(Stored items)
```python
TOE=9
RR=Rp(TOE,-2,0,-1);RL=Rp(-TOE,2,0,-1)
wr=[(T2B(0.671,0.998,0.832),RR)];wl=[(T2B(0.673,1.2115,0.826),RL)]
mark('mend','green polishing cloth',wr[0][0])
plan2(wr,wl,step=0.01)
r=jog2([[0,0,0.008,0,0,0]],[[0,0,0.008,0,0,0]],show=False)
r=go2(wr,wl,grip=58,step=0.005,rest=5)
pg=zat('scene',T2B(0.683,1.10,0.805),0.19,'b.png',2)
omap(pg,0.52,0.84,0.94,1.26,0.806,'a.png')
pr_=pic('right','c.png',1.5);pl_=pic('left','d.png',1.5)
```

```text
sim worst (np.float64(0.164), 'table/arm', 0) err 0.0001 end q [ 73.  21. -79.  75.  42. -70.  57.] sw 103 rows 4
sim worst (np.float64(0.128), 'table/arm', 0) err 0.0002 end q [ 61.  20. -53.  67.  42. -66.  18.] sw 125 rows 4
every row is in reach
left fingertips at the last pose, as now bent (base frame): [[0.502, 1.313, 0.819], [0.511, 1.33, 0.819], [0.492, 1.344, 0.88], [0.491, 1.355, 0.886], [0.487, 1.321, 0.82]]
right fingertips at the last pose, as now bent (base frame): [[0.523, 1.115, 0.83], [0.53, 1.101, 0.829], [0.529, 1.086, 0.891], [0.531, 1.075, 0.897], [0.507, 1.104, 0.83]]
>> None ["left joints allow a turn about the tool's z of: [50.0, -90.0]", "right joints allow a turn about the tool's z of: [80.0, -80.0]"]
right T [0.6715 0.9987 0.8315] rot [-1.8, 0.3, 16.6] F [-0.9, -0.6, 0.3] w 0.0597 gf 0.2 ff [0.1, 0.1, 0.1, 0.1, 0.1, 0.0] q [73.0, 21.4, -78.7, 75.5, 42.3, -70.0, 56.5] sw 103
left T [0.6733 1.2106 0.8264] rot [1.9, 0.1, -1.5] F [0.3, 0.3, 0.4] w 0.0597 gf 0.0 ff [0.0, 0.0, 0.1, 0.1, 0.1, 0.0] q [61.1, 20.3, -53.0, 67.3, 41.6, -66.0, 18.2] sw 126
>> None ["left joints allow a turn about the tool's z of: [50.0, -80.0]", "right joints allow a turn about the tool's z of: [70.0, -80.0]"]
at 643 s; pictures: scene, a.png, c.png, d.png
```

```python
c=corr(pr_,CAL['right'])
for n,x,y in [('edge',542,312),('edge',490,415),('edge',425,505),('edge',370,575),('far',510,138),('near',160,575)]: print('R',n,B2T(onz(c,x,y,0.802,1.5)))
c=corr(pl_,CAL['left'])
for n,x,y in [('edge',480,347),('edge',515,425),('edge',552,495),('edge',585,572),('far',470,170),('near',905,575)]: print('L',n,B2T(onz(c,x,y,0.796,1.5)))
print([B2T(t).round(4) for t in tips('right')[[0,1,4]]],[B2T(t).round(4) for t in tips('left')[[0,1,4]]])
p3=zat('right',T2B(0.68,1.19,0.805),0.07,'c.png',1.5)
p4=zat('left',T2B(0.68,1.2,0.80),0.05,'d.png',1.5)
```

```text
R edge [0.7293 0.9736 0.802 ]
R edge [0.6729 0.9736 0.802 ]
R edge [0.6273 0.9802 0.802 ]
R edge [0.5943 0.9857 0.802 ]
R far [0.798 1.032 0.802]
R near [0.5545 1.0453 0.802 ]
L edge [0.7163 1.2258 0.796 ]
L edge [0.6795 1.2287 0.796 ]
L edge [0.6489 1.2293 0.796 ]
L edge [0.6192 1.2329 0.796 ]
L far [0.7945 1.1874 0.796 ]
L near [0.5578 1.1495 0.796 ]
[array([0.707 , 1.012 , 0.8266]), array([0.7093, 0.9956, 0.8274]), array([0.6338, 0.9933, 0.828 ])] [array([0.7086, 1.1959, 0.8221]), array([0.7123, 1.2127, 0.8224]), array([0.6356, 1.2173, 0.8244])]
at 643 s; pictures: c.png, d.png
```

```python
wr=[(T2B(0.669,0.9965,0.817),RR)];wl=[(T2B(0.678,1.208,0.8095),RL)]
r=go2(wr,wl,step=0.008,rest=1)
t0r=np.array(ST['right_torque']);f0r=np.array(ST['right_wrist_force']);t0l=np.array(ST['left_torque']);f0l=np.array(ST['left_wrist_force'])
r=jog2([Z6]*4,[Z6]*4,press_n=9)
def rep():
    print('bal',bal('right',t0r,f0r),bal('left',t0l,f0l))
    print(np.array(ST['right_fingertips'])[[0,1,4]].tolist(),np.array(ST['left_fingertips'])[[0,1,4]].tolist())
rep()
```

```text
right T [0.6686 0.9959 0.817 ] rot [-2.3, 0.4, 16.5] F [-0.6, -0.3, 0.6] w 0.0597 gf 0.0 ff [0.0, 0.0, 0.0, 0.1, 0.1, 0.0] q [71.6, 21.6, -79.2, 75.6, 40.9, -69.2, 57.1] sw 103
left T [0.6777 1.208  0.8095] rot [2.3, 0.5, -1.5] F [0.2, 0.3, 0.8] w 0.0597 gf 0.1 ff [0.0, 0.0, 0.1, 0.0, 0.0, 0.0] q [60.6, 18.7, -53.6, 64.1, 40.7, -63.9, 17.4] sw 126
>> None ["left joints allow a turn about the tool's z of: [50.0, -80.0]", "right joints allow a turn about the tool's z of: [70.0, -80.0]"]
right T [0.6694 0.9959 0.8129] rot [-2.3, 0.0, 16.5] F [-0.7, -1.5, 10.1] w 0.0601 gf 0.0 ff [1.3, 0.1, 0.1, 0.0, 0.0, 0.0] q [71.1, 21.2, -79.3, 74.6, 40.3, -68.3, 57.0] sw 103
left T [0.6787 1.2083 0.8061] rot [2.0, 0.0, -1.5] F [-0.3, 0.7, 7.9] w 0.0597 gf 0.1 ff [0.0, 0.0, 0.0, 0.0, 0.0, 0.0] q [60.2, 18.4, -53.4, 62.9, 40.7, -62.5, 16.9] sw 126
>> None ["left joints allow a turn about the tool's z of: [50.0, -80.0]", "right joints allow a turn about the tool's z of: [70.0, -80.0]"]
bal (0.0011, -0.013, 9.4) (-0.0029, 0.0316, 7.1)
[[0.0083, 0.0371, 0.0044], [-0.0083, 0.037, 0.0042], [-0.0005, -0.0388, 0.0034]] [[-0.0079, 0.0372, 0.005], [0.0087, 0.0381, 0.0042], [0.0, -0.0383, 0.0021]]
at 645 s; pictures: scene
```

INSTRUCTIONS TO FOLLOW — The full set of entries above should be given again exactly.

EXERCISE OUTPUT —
```python
TOE=9
RR=Rp(TOE,-2,0,-1);RL=Rp(-TOE,2,0,-1)
wr=[(T2B(0.671,0.998,0.832),RR)];wl=[(T2B(0.673,1.2115,0.826),RL)]
mark('mend','green polishing cloth',wr[0][0])
plan2(wr,wl,step=0.01)
r=jog2([[0,0,0.008,0,0,0]],[[0,0,0.008,0,0,0]],show=False)
r=go2(wr,wl,grip=58,step=0.005,rest=5)
pg=zat('scene',T2B(0.683,1.10,0.805),0.19,'b.png',2)
omap(pg,0.52,0.84,0.94,1.26,0.806,'a.png')
pr_=pic('right','c.png',1.5);pl_=pic('left','d.png',1.5)
```

```text
sim worst (np.float64(0.164), 'table/arm', 0) err 0.0001 end q [ 73.  21. -79.  75.  42. -70.  57.] sw 103 rows 4
sim worst (np.float64(0.128), 'table/arm', 0) err 0.0002 end q [ 61.  20. -53.  67.  42. -66.  18.] sw 125 rows 4
every row is in reach
left fingertips at the last pose, as now bent (base frame): [[0.502, 1.313, 0.819], [0.511, 1.33, 0.819], [0.492, 1.344, 0.88], [0.491, 1.355, 0.886], [0.487, 1.321, 0.82]]
right fingertips at the last pose, as now bent (base frame): [[0.523, 1.115, 0.83], [0.53, 1.101, 0.829], [0.529, 1.086, 0.891], [0.531, 1.075, 0.897], [0.507, 1.104, 0.83]]
>> None ["left joints allow a turn about the tool's z of: [50.0, -90.0]", "right joints allow a turn about the tool's z of: [80.0, -80.0]"]
right T [0.6715 0.9987 0.8315] rot [-1.8, 0.3, 16.6] F [-0.9, -0.6, 0.3] w 0.0597 gf 0.2 ff [0.1, 0.1, 0.1, 0.1, 0.1, 0.0] q [73.0, 21.4, -78.7, 75.5, 42.3, -70.0, 56.5] sw 103
left T [0.6733 1.2106 0.8264] rot [1.9, 0.1, -1.5] F [0.3, 0.3, 0.4] w 0.0597 gf 0.0 ff [0.0, 0.0, 0.1, 0.1, 0.1, 0.0] q [61.1, 20.3, -53.0, 67.3, 41.6, -66.0, 18.2] sw 126
>> None ["left joints allow a turn about the tool's z of: [50.0, -80.0]", "right joints allow a turn about the tool's z of: [70.0, -80.0]"]
at 643 s; pictures: scene, a.png, c.png, d.png
```

```python
c=corr(pr_,CAL['right'])
for n,x,y in [('edge',542,312),('edge',490,415),('edge',425,505),('edge',370,575),('far',510,138),('near',160,575)]: print('R',n,B2T(onz(c,x,y,0.802,1.5)))
c=corr(pl_,CAL['left'])
for n,x,y in [('edge',480,347),('edge',515,425),('edge',552,495),('edge',585,572),('far',470,170),('near',905,575)]: print('L',n,B2T(onz(c,x,y,0.796,1.5)))
print([B2T(t).round(4) for t in tips('right')[[0,1,4]]],[B2T(t).round(4) for t in tips('left')[[0,1,4]]])
p3=zat('right',T2B(0.68,1.19,0.805),0.07,'c.png',1.5)
p4=zat('left',T2B(0.68,1.2,0.80),0.05,'d.png',1.5)
```

```text
R edge [0.7293 0.9736 0.802 ]
R edge [0.6729 0.9736 0.802 ]
R edge [0.6273 0.9802 0.802 ]
R edge [0.5943 0.9857 0.802 ]
R far [0.798 1.032 0.802]
R near [0.5545 1.0453 0.802 ]
L edge [0.7163 1.2258 0.796 ]
L edge [0.6795 1.2287 0.796 ]
L edge [0.6489 1.2293 0.796 ]
L edge [0.6192 1.2329 0.796 ]
L far [0.7945 1.1874 0.796 ]
L near [0.5578 1.1495 0.796 ]
[array([0.707 , 1.012 , 0.8266]), array([0.7093, 0.9956, 0.8274]), array([0.6338, 0.9933, 0.828 ])] [array([0.7086, 1.1959, 0.8221]), array([0.7123, 1.2127, 0.8224]), array([0.6356, 1.2173, 0.8244])]
at 643 s; pictures: c.png, d.png
```

```python
wr=[(T2B(0.669,0.9965,0.817),RR)];wl=[(T2B(0.678,1.208,0.8095),RL)]
r=go2(wr,wl,step=0.008,rest=1)
t0r=np.array(ST['right_torque']);f0r=np.array(ST['right_wrist_force']);t0l=np.array(ST['left_torque']);f0l=np.array(ST['left_wrist_force'])
r=jog2([Z6]*4,[Z6]*4,press_n=9)
def rep():
    print('bal',bal('right',t0r,f0r),bal('left',t0l,f0l))
    print(np.array(ST['right_fingertips'])[[0,1,4]].tolist(),np.array(ST['left_fingertips'])[[0,1,4]].tolist())
rep()
```

```text
right T [0.6686 0.9959 0.817 ] rot [-2.3, 0.4, 16.5] F [-0.6, -0.3, 0.6] w 0.0597 gf 0.0 ff [0.0, 0.0, 0.0, 0.1, 0.1, 0.0] q [71.6, 21.6, -79.2, 75.6, 40.9, -69.2, 57.1] sw 103
left T [0.6777 1.208  0.8095] rot [2.3, 0.5, -1.5] F [0.2, 0.3, 0.8] w 0.0597 gf 0.1 ff [0.0, 0.0, 0.1, 0.0, 0.0, 0.0] q [60.6, 18.7, -53.6, 64.1, 40.7, -63.9, 17.4] sw 126
>> None ["left joints allow a turn about the tool's z of: [50.0, -80.0]", "right joints allow a turn about the tool's z of: [70.0, -80.0]"]
right T [0.6694 0.9959 0.8129] rot [-2.3, 0.0, 16.5] F [-0.7, -1.5, 10.1] w 0.0601 gf 0.0 ff [1.3, 0.1, 0.1, 0.0, 0.0, 0.0] q [71.1, 21.2, -79.3, 74.6, 40.3, -68.3, 57.0] sw 103
left T [0.6787 1.2083 0.8061] rot [2.0, 0.0, -1.5] F [-0.3, 0.7, 7.9] w 0.0597 gf 0.1 ff [0.0, 0.0, 0.0, 0.0, 0.0, 0.0] q [60.2, 18.4, -53.4, 62.9, 40.7, -62.5, 16.9] sw 126
>> None ["left joints allow a turn about the tool's z of: [50.0, -80.0]", "right joints allow a turn about the tool's z of: [70.0, -80.0]"]
bal (0.0011, -0.013, 9.4) (-0.0029, 0.0316, 7.1)
[[0.0083, 0.0371, 0.0044], [-0.0083, 0.037, 0.0042], [-0.0005, -0.0388, 0.0034]] [[-0.0079, 0.0372, 0.005], [0.0087, 0.0381, 0.0042], [0.0, -0.0383, 0.0021]]
at 645 s; pictures: scene
```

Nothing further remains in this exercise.